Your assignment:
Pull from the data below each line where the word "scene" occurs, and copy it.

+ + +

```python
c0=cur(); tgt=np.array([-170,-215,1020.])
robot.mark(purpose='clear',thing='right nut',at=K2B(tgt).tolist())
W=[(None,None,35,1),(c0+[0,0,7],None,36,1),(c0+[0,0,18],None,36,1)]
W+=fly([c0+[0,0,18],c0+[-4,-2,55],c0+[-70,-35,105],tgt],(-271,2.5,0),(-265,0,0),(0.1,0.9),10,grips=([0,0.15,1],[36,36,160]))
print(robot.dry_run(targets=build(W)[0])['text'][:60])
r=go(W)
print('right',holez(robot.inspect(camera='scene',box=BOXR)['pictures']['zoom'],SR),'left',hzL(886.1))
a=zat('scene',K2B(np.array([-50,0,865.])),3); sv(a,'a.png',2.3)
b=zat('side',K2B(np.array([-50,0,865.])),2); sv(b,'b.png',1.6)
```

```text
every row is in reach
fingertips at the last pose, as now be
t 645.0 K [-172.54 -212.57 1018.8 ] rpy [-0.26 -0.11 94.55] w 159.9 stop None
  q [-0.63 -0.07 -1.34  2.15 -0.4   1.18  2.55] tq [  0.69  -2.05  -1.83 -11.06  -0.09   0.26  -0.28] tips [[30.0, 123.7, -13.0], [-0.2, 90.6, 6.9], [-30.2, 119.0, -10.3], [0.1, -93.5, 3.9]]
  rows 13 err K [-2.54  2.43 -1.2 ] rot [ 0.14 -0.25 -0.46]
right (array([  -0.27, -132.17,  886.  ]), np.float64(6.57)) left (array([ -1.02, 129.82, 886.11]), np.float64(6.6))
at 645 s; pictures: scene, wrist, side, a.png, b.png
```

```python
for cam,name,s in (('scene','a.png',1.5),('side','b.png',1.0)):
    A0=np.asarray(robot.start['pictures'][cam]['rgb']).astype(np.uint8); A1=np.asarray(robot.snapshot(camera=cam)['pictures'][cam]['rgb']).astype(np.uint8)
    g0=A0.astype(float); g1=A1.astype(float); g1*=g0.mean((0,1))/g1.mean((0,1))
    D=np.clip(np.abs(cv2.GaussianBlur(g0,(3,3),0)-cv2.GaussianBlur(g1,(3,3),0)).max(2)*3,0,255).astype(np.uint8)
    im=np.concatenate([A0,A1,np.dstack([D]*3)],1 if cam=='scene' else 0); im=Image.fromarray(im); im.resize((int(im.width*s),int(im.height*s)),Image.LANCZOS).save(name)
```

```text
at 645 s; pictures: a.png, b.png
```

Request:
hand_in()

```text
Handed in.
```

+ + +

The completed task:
print('right',holez(robot.inspect(camera='scene',box=BOXR)['pictures']['zoom'],SR),'left',hzL(886.1))
a=zat('scene',K2B(np.array([-50,0,865.])),3); sv(a,'a.png',2.3)
at 645 s; pictures: scene, wrist, side, a.png, b.png
for cam,name,s in (('scene','a.png',1.5),('side','b.png',1.0)):
    im=np.concatenate([A0,A1,np.dstack([D]*3)],1 if cam=='scene' else 0); im=Image.fromarray(im); im.resize((int(im.width*s),int(im.height*s)),Image.LANCZOS).save(name)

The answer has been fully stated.